Brennan Center for Justice had this article by Marina Pino published. Here is an excerpt:
Ahead of the 13th anniversary of the Supreme Court’s Citizens United decision last Saturday, Washington was rocked by two different campaign finance scandals. On the surface, Rep. George Santos (R-NY) and former FTX CEO Sam Bankman-Fried appear to have committed extraordinary and isolated incidents of misconduct. Yet their improprieties reveal the deficiencies within our campaign finance system that can be traced back — at least in part — to the Court’s problematic jurisprudence.
Santos has been dogged by scandal following revelations that he lied to voters about his background and life story. Discovery of those falsehoods has in turn led to questions about where Santos raised his campaign money, including the origin of a $705,000 personal loan he made to his campaign, after only reporting $55,000 in income in 2020.
Candidates are allowed to give or loan their campaigns unlimited sums thanks to the Supreme Court’s Buckley v.

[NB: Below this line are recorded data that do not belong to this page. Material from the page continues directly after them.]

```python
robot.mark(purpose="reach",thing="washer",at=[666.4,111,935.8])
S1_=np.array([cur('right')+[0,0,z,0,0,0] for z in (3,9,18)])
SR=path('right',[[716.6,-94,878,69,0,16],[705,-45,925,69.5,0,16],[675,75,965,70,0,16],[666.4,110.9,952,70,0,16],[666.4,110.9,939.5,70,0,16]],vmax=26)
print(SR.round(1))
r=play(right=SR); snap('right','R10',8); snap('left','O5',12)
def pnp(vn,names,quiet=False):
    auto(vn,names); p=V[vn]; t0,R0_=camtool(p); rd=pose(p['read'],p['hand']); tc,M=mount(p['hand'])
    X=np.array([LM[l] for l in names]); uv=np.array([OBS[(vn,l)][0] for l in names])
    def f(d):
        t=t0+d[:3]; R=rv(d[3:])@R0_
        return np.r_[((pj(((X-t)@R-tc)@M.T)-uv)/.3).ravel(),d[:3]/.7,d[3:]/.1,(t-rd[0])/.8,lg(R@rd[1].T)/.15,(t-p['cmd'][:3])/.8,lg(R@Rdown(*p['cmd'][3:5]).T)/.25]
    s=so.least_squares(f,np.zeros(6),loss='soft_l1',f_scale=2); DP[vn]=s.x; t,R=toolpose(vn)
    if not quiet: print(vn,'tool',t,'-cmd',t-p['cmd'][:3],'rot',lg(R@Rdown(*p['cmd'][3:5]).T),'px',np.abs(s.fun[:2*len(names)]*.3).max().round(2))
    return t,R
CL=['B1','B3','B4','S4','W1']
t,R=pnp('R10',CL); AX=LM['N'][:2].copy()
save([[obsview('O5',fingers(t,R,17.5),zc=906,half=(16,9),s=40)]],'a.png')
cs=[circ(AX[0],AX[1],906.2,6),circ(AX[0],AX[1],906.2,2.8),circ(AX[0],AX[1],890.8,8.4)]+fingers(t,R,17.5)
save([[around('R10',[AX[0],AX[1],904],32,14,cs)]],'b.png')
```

Valeo decision in 1976, which struck down most campaign spending limits. The Court reasoned that candidates have a First Amendment right to “vigorously and tirelessly” advocate for their own election. The Court doubled down on this reasoning in 2008 in Davis v. FEC, finding that even indirect burdens on self-funders were unconstitutional — in that case, a provision of McCain-Feingold that allowed their opponents to raise more money.